I Moretti sono giunti sul posto sotto scorta della polizia e accompagnati dai propri legali, ma la loro presenza ha scatenato la reazione immediata di un gruppo di genitori presenti. Nonostante il numero esiguo dei familiari, la tensione è esplosa in una sequenza di spintoni, urla e accuse reciproche. Al centro del diverbio, immortalato dalle telecamere, è emerso lo straziante confronto tra una madre colpita dal lutto e Jacques Moretti. La donna ha accusato apertamente i proprietari di presunti legami opachi e corruzione, arrivando a ipotizzare il pagamento di ingenti somme per evitare la giustizia, accuse respinte con forza da Moretti che si è definito un semplice lavoratore pronto ad assumersi le proprie responsabilità.

Crans-Montana: l’interrogatorio

Le parole di Jacques Moretti, che ha dichiarato di essere presente per rispondere alla giustizia, non hanno però placato il dolore dei familiari. Michel Pidoux, padre del diciassettenne Tristan, una delle giovani vittime del rogo, ha espresso tutto il suo scetticismo riguardo alle intenzioni degli indagati. Secondo Pidoux, le dichiarazioni di disponibilità dei Moretti sarebbero solo una strategia difensiva di facciata. Il padre di Tristan ha denunciato come, una volta davanti agli inquirenti, la linea della proprietà sia quella di scaricare le colpe su altri soggetti, dai DJ ai rappresentanti del Comune, evitando di ammettere le proprie mancanze dirette nella gestione della sicurezza del locale.

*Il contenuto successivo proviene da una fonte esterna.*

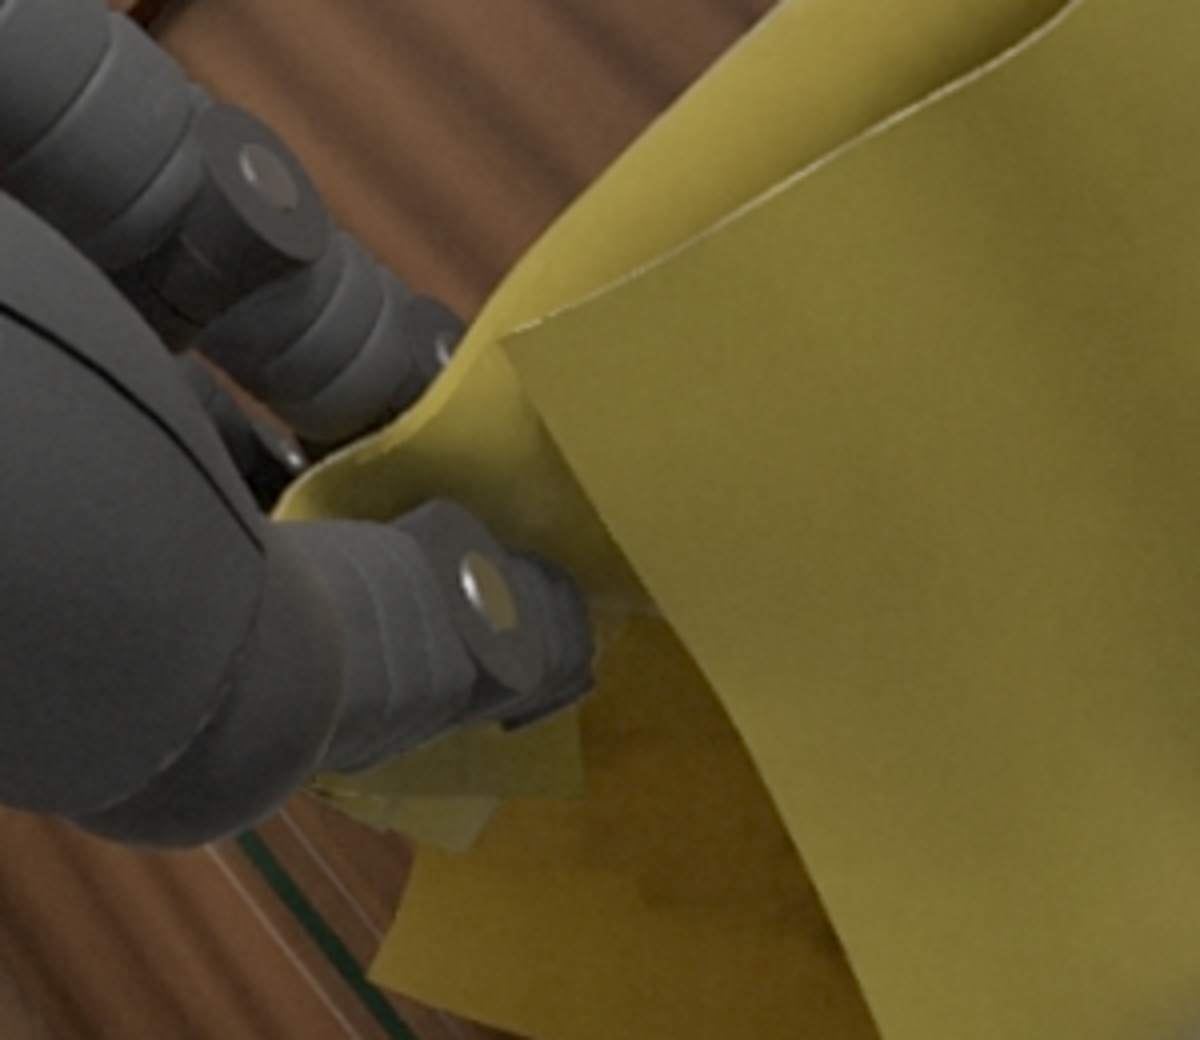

La rabbia dei genitori nasce proprio da questa percepita mancanza di empatia e dalla sensazione che la proprietà del Constellation sia più interessata alla tutela dei propri interessi economici che alla ricerca della verità. Per i familiari, il dolore per la perdita dei figli si somma all’indignazione di fronte a quelli che definiscono rimpalli di responsabilità inaccettabili. Mentre l’interrogatorio prosegue a porte chiuse, resta il segno profondo di uno scontro che evidenzia quanto la ferita della strage di Capodanno sia ancora aperta e quanto la comunità chieda risposte concrete oltre le semplici dichiarazioni di circostanza.